The opening chords cracked something deep. Her throat closed around the smoke, coughing once, but she didn’t stub the cigarette out. She inhaled again, slower, shakier.
The song bled through her like it had been waiting for this exact night. She gripped the railing tighter, blinking against the tears until the skyline blurred.
When the chorus hit, she let herself crumble, covering her mouth with one hand to keep quiet.
Church Basement, Brooklyn 12:36
-
Metal folding chairs. Coffee burnt in a pot. The smell of old carpet.
She sat in the circle, hoodie pulled low, trying to disappear. People around her spoke one by one—about bottoming out, about the wreckage they’d caused, about clawing back piece by piece
Every word was jagged, raw, true.
When the silence shifted to her, Annie’s throat sealed shut.
She tried to speak. Tried to say, Hi, I’m Annie, and I’m—
But the words didn’t come. Didn’t belong.

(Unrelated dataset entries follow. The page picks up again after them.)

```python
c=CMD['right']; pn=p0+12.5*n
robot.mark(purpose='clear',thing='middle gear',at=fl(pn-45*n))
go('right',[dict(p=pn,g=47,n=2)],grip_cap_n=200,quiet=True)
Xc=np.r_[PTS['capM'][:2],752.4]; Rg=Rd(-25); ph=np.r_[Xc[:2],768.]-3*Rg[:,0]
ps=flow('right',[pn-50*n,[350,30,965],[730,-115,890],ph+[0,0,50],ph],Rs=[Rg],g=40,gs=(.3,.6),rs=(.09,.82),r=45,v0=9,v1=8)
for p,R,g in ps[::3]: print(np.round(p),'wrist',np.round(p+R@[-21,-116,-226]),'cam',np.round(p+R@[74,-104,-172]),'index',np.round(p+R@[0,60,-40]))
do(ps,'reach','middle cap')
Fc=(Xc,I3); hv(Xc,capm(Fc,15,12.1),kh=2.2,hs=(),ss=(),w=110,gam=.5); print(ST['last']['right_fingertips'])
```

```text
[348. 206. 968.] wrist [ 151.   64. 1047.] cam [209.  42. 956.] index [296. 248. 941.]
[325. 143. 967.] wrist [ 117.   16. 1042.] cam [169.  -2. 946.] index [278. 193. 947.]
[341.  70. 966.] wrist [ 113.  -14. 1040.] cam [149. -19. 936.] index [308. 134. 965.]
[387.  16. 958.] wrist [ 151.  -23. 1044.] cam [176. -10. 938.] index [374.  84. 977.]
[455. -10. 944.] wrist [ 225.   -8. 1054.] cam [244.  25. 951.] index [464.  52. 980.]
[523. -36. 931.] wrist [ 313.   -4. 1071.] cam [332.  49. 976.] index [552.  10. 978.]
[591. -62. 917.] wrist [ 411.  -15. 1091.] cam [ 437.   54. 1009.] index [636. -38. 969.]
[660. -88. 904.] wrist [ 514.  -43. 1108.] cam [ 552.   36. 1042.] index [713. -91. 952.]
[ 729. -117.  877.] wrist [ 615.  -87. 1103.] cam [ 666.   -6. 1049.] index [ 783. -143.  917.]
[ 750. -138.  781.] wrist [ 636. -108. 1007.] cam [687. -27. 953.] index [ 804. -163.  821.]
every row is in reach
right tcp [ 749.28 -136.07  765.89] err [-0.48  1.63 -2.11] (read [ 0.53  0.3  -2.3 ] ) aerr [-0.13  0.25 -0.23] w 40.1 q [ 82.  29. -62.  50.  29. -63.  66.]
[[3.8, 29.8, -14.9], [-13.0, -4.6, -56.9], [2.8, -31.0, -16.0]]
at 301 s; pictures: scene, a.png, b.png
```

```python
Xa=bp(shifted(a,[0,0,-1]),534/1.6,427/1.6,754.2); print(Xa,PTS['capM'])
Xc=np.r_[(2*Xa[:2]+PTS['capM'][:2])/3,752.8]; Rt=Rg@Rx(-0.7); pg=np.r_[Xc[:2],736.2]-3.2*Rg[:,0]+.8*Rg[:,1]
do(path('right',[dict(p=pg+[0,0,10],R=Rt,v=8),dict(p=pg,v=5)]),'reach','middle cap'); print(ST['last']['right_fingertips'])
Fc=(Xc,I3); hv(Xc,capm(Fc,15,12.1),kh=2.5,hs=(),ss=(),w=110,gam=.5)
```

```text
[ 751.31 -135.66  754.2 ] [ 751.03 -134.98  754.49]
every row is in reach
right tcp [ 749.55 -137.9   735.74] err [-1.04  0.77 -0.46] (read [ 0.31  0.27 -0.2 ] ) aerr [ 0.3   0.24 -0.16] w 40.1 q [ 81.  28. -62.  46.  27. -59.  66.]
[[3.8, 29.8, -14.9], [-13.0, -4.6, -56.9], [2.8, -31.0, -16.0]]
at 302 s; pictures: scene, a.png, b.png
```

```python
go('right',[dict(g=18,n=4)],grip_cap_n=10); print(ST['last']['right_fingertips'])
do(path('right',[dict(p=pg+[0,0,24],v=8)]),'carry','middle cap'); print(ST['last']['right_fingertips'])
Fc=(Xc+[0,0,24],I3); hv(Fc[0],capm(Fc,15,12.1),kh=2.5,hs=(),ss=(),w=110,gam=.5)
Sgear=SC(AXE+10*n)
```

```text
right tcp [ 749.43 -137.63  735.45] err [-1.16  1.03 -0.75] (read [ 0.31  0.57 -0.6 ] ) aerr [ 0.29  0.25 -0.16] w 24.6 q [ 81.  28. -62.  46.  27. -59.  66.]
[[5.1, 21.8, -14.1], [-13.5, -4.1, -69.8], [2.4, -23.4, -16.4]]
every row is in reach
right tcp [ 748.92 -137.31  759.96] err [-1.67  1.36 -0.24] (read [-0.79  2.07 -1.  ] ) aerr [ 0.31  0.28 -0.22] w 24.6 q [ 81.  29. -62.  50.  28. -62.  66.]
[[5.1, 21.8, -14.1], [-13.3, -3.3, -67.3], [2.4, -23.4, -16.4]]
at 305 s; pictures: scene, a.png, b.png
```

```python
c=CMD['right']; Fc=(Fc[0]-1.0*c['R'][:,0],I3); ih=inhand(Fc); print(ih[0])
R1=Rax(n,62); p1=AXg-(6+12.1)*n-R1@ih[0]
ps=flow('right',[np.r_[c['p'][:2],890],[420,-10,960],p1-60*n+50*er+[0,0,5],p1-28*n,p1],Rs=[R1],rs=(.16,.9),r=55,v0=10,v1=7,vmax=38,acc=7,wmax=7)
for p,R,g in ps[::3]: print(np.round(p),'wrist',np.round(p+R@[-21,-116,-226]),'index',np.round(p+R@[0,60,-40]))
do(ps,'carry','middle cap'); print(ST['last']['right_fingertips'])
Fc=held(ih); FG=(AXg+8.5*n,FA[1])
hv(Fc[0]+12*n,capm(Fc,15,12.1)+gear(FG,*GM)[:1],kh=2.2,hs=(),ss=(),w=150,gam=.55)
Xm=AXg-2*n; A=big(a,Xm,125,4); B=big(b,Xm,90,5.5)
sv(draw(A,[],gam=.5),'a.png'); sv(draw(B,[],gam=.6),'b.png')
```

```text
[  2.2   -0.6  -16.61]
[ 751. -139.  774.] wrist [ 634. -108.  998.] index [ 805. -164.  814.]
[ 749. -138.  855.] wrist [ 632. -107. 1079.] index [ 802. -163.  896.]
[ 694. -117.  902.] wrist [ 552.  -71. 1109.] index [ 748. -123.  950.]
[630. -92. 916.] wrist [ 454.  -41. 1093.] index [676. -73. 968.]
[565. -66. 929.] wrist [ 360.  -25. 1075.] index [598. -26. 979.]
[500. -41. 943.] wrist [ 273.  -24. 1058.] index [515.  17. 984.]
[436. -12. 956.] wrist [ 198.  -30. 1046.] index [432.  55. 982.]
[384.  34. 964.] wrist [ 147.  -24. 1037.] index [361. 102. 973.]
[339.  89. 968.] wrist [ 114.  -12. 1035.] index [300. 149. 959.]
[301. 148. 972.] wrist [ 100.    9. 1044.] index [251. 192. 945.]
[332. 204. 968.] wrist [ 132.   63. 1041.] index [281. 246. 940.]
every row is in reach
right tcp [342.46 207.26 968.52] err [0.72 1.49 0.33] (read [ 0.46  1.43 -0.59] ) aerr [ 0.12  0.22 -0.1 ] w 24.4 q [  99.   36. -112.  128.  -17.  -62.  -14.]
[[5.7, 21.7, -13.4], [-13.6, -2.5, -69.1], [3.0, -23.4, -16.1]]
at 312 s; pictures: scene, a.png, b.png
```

The circle waited. Then moved on.
Annie sat there with her nails biting into her palms, feeling like a ghost among the living.
Present
-
The song ended, fading into silence. The city noise swelled again, sirens in the distance, laughter from the street below.
Annie ground the cigarette into the ashtray, lit another immediately. Her hands shook too much to steady the lighter at first.
Inside, she heard Steve’s voice—calm, steady, always moving forward. Natasha’s lower, careful, like she was keeping him from pushing too hard.
Annie stood outside, alone, smoke curling around her like fog, the playlist still whispering songs she didn’t want to hear.
The night stretched on. The bottle beside her emptied. And the ghosts pressed in closer.
Because they weren’t done with her. Not yet.